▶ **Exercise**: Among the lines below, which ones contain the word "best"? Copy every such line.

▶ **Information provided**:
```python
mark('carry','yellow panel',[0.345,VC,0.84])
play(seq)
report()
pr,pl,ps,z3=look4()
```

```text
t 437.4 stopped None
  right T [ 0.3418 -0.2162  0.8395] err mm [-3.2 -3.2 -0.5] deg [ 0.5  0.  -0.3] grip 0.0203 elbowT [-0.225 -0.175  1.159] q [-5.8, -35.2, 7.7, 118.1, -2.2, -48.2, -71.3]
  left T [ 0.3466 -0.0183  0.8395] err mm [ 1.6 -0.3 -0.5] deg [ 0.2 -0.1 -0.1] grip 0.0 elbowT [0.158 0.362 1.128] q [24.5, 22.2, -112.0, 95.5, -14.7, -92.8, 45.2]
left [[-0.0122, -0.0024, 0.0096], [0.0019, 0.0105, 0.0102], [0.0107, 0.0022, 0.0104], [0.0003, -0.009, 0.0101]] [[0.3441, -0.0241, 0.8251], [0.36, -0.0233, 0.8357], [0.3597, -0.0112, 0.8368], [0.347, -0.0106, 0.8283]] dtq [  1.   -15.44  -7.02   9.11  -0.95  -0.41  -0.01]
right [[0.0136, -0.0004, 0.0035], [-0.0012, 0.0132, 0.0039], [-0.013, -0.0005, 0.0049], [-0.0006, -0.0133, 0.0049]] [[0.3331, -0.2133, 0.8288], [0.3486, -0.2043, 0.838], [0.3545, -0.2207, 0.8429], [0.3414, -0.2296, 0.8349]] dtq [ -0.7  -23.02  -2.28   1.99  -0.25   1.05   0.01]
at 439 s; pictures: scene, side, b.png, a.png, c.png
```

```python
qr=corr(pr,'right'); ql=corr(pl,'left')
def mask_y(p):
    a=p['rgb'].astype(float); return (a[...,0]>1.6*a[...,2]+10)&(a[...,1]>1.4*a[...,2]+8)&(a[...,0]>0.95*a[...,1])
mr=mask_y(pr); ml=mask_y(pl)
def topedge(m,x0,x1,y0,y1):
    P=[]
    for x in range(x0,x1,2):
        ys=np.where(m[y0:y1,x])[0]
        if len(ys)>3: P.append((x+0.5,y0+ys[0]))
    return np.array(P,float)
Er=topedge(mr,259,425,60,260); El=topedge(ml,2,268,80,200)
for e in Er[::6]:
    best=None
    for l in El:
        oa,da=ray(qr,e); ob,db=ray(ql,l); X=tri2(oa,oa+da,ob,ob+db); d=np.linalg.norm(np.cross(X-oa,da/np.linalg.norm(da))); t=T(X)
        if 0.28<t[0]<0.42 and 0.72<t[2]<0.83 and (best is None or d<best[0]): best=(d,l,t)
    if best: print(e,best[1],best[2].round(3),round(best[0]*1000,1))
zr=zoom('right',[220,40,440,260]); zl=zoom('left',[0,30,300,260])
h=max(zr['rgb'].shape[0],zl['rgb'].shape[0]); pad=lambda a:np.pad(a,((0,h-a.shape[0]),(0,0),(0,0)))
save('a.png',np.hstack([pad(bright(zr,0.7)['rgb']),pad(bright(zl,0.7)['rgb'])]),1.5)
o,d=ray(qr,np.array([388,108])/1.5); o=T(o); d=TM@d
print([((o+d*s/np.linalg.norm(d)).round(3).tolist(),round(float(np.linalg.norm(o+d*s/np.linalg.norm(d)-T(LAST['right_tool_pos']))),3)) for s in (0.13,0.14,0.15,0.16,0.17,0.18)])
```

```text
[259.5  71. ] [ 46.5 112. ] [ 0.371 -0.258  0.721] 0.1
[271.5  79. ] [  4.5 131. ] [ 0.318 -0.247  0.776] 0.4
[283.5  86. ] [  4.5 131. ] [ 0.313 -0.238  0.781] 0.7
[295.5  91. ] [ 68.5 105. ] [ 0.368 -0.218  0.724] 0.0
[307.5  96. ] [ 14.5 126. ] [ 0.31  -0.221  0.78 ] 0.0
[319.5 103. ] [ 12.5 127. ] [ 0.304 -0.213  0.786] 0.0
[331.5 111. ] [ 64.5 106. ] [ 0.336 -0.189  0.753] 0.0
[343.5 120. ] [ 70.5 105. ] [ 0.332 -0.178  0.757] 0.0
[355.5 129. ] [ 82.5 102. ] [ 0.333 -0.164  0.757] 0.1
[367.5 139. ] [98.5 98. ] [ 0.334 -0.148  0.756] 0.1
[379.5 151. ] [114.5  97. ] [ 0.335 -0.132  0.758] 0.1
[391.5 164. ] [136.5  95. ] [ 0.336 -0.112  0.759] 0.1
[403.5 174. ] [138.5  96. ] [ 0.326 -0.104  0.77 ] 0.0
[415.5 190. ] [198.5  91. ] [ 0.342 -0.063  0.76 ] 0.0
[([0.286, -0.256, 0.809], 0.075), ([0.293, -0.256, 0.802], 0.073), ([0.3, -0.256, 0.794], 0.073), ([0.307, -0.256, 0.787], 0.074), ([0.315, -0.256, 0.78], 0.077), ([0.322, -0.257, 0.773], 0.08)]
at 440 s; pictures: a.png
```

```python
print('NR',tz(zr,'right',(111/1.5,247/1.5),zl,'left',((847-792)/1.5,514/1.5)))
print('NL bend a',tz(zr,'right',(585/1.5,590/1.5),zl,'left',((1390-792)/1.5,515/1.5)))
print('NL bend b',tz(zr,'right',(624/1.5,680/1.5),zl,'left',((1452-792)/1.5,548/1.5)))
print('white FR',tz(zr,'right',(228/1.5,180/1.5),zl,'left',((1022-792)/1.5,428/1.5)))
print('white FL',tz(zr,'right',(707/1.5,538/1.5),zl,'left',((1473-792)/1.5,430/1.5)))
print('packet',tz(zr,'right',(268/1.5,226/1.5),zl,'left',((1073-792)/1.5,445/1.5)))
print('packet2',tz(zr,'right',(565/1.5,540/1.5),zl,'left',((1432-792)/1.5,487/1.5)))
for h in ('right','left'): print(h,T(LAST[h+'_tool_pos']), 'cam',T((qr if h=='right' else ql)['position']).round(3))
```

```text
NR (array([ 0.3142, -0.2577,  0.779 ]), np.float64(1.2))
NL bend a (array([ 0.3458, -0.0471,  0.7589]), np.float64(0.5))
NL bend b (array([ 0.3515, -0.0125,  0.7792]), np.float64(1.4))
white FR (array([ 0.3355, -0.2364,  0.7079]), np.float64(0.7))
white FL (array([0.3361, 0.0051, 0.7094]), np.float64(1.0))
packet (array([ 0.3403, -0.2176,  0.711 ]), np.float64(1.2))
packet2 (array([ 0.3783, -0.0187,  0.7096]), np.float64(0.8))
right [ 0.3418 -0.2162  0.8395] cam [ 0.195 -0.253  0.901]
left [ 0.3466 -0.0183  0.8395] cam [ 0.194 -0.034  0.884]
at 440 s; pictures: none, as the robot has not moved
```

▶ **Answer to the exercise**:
    best=None
        if 0.28<t[0]<0.42 and 0.72<t[2]<0.83 and (best is None or d<best[0]): best=(d,l,t)
    if best: print(e,best[1],best[2].round(3),round(best[0]*1000,1))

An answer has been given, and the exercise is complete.